Una de las prácticas que más trabajo me costaron como
estudiante fue aprender a trabajar en equipo. Por un lado, mi timidez eterna me
impedía disfrutar de una reunión relajada con mis compañeros. Así que en lugar
de anticipar las reuniones de equipo como pretexto para ir casa de mis cuates a
pachanguear, las sufría. Por otro lado, tener que someter todas las decisiones
sobre el trabajo a la opinión de los demás, cuando yo era la menos popular, me
caía gordísimo. Ser tímida y poco popular me aseguraba perder las votaciones en
todo: tema del trabajo, asignaciones de tareas, casa de reunión y hasta la
comida que disfrutaríamos en los descansos. Total, yo cada vez que los maestros
nos salían con “este trabajo es en equipo”, sentía unas ganas de llorar
espantosas, segura de que pasaría un calvario haciendo lo que otros quisieran y
pasando vergüenzas ajenas-propias con nuestros resultados.

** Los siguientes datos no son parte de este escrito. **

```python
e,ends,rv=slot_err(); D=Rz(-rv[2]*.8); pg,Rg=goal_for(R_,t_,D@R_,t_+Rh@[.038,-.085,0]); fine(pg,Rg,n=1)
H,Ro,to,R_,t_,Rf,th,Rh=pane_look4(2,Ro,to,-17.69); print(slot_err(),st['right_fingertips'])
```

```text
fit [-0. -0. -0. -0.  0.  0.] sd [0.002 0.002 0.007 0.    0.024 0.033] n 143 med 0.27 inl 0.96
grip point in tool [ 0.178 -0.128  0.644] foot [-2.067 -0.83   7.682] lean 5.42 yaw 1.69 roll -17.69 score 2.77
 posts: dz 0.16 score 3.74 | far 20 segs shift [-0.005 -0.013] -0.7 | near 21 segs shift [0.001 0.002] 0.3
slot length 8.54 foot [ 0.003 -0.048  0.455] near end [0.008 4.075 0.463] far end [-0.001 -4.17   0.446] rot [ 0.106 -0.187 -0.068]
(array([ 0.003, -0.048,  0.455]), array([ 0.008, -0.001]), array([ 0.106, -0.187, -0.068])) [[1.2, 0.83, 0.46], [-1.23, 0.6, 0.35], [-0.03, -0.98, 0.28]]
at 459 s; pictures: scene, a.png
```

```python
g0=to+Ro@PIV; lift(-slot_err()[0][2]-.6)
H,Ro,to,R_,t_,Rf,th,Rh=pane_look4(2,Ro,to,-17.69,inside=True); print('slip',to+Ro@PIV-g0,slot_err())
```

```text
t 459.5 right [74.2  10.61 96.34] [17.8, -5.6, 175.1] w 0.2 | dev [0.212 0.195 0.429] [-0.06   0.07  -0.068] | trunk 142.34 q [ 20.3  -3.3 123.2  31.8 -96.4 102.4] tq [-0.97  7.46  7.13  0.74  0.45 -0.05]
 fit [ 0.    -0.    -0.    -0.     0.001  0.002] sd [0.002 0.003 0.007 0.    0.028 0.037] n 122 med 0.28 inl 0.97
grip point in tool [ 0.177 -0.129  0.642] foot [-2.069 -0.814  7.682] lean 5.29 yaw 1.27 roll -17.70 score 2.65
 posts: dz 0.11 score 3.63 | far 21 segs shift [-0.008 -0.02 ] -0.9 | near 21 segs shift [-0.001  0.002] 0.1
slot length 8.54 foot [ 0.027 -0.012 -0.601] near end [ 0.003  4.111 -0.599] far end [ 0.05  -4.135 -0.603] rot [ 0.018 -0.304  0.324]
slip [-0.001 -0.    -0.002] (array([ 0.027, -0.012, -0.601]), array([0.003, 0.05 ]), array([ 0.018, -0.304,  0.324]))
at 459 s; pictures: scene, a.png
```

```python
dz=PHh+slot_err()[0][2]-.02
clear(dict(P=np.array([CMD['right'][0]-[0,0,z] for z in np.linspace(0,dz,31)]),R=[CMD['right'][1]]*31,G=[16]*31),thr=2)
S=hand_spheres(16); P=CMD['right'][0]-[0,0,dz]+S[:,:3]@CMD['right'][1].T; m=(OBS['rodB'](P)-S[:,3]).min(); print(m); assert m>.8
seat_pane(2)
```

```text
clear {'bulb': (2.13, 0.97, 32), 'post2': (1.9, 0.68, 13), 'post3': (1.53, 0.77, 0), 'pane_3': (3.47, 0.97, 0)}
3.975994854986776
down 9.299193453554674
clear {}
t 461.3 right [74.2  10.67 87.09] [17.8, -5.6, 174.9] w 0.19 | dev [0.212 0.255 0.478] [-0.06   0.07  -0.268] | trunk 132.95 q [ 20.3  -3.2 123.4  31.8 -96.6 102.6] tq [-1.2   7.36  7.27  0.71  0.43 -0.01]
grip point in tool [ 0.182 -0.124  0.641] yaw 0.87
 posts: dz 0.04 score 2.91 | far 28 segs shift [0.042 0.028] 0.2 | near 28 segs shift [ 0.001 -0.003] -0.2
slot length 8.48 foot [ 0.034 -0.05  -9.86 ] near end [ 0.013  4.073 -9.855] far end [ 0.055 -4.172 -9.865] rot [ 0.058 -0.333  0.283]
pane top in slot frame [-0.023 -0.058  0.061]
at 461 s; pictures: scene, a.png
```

Curiosamente, conforme pasó el tiempo, aunque siguió mi
aversión a trabajar en equipo, fui aprendiendo a hacerlo mejor. Aprendí, junto
con mis compañeros, que debíamos vencer la timidez para tratar de exponer
nuestros puntos de vista, sustentarlos y defenderlos. En consecuencia, el
comportamiento grupal fue cambiando, de votaciones unánimes motivadas por la
popularidad o la autoridad de quien proponía los temas a decidir, fuimos
avanzando a consensos, donde se tomaban decisiones de acuerdo a quienes
expusieran los mejores argumentos y tuvieran la capacidad de convencer a más
personas. Esto nos enseñó a todos a disfrutar y padecer las decisiones
grupales, a abrirnos a la opinión de otros y a negociar. Nos costó más aprender
otra cosa, la corresponsabilidad sobre los resultados. Una buena calificación
era más fácil de compartir, ahí nos felicitábamos todos y a veces hasta dábamos
crédito adicional a quienes habían propuesto tal o cual idea. Sin embargo, un
mal resultado no es tan fácil compartirlo. La primera reacción suele ser
voltear y buscar culpables, ¿quiénes propusieron tal barrabasada? Y ahí es
donde la mayor lección se aprende. También somos corresponsables de las malas
decisiones, y por eso, es necesario contar con información de calidad, escuchar
con atención y apertura las alternativas presentadas, ser críticos también con
nuestros puntos de vista, confrontar nuestras certezas y así, elegir
responsablemente como miembros de un equipo, lo mejor para el grupo.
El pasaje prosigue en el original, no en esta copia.